Shifting Medicare Part B drugs to Part D saves nothing, CBO says

A Congressional Budget Office analysis of the Trump administration’s FY19 budget proposal concludes that authorizing the HHS secretary to shift drugs from Medicare Part B to D would not produce any budget savings. Part B, which reimburses for drugs administered under a physician’s supervision, pays the average sales price (ASP) plus a 6% administration fee for drugs, while Part D relies on private plans to negotiate drug prices. HHS Secretary Alex Azar has expressed confidence that the policy would produce substantial savings for taxpayers (see BioCentury, May 18).

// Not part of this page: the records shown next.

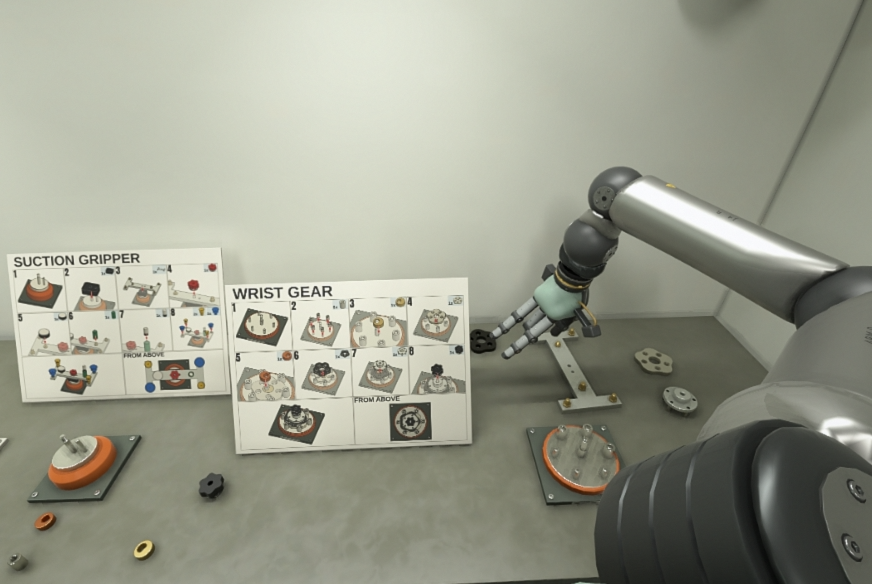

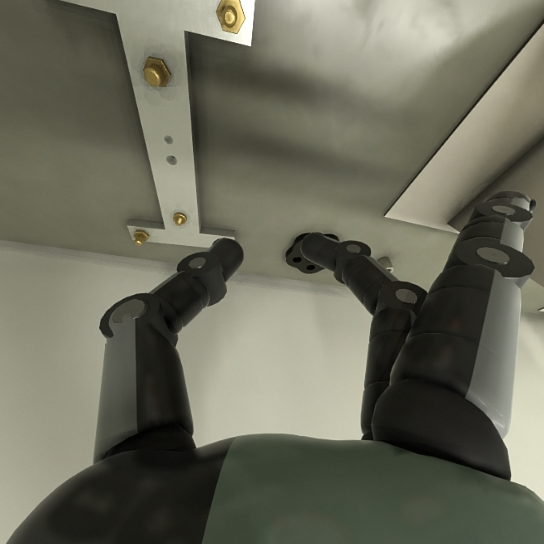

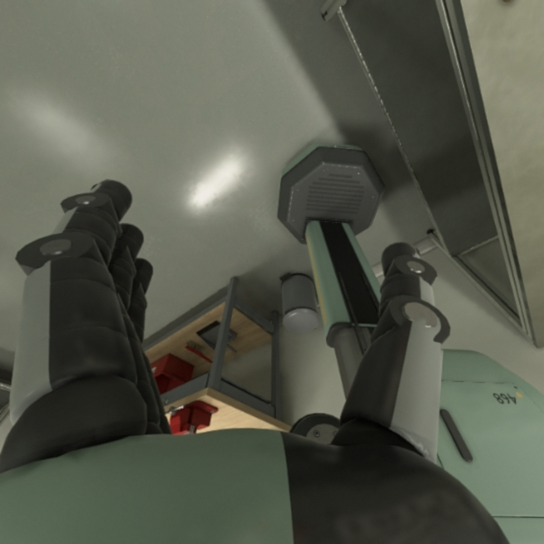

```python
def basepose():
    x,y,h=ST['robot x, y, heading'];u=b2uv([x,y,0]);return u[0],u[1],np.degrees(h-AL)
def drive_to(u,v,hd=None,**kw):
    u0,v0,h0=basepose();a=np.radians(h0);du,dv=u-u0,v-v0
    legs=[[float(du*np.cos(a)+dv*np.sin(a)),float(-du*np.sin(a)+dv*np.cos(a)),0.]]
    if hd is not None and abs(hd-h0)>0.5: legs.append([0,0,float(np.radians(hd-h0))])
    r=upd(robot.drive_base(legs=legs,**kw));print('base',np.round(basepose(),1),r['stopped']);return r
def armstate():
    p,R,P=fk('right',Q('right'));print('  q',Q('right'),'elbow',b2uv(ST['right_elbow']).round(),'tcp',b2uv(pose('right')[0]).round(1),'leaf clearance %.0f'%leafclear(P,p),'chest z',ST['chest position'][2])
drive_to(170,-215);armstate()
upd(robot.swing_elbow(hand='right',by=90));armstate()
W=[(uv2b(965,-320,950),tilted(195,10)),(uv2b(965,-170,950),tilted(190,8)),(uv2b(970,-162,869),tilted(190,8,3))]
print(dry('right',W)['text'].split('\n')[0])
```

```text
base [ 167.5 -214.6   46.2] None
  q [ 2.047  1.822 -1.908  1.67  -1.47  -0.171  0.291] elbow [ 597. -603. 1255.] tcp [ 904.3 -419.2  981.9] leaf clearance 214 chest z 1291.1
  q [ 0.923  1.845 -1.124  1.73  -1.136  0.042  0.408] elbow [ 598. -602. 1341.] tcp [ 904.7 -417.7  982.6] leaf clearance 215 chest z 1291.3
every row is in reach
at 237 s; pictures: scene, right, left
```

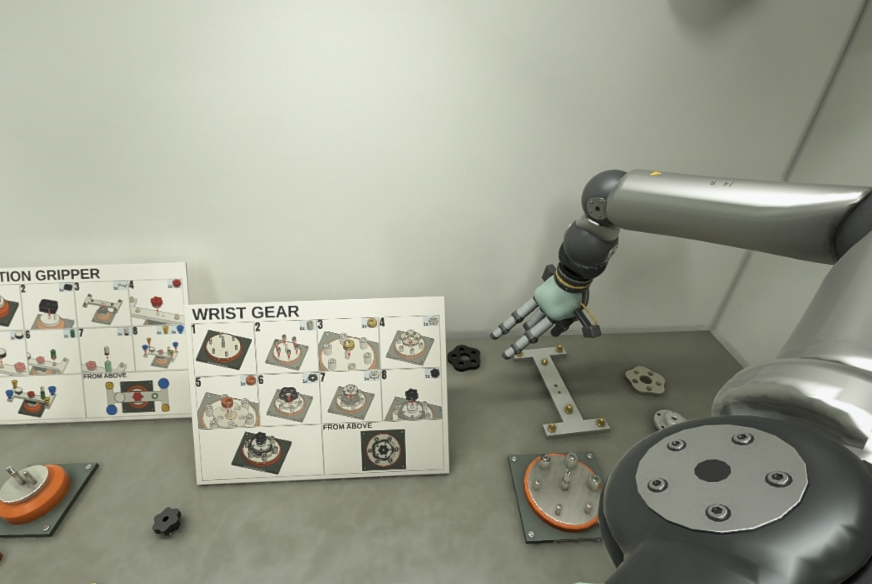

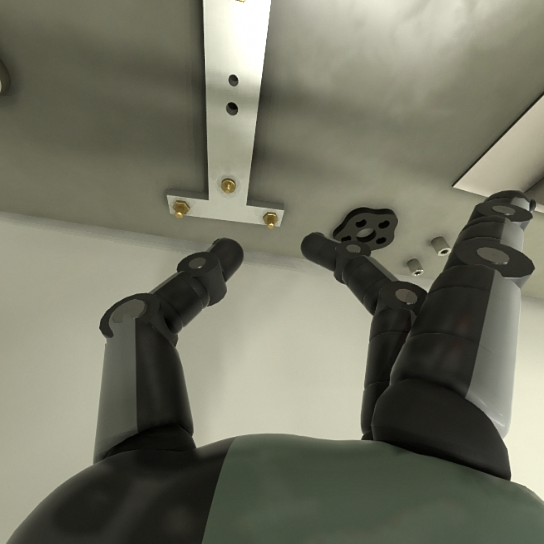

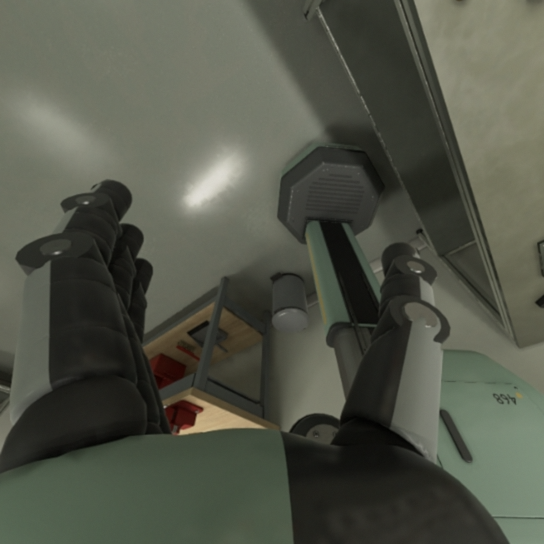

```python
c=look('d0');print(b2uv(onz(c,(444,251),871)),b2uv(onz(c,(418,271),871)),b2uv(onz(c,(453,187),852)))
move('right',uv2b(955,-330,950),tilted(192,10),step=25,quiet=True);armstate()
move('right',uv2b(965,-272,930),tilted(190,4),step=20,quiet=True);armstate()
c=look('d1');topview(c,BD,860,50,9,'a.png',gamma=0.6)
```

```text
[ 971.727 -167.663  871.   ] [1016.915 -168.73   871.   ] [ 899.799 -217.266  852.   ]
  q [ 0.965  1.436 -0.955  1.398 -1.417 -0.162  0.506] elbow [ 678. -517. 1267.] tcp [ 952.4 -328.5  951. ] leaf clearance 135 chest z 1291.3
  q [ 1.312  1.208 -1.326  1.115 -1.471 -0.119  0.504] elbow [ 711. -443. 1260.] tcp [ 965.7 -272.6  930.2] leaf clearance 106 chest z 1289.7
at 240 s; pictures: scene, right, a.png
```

CBO estimated a $43.4 billion increase in spending over a decade if Congress enacts the administration’s proposal to require Medicare Part D plans to return a substantial portion of rebates to beneficiaries at the point of sale. It also calculated that an administration proposal to eliminate of cost-sharing on generic drugs for low-income Medicare Part D beneficiaries has a price tag of $18.7 billion over a decade.

CBO estimates that some of the other proposed changes to Medicare the administration has proposed would save taxpayer money. It found that excluding manufacturer discounts from the calculation of beneficiary out-of-pocket costs in the Medicare Part D coverage gap would save $58.5 billion over a decade. This policy would keep beneficiaries in the coverage gap, or donut hole, longer. This proposal would impose large costs on drug companies which pay 50% of drug costs for beneficiaries in the donut hole. Drug company donut hole discounts are set to increase to 70% in 2019 (see BioCentury, April 6).

CBO scored an administration proposal to increase Medicare Part D formulary flexibility as producing $6.3 billion in savings to the taxpayers over 10 years.

Proposals to limit Part B drug price increases to the rate of inflation and to establish a beneficiary out-of-pocket maximum in the Medicare Part D catastrophic phase would each save $1.5 billion over a decade.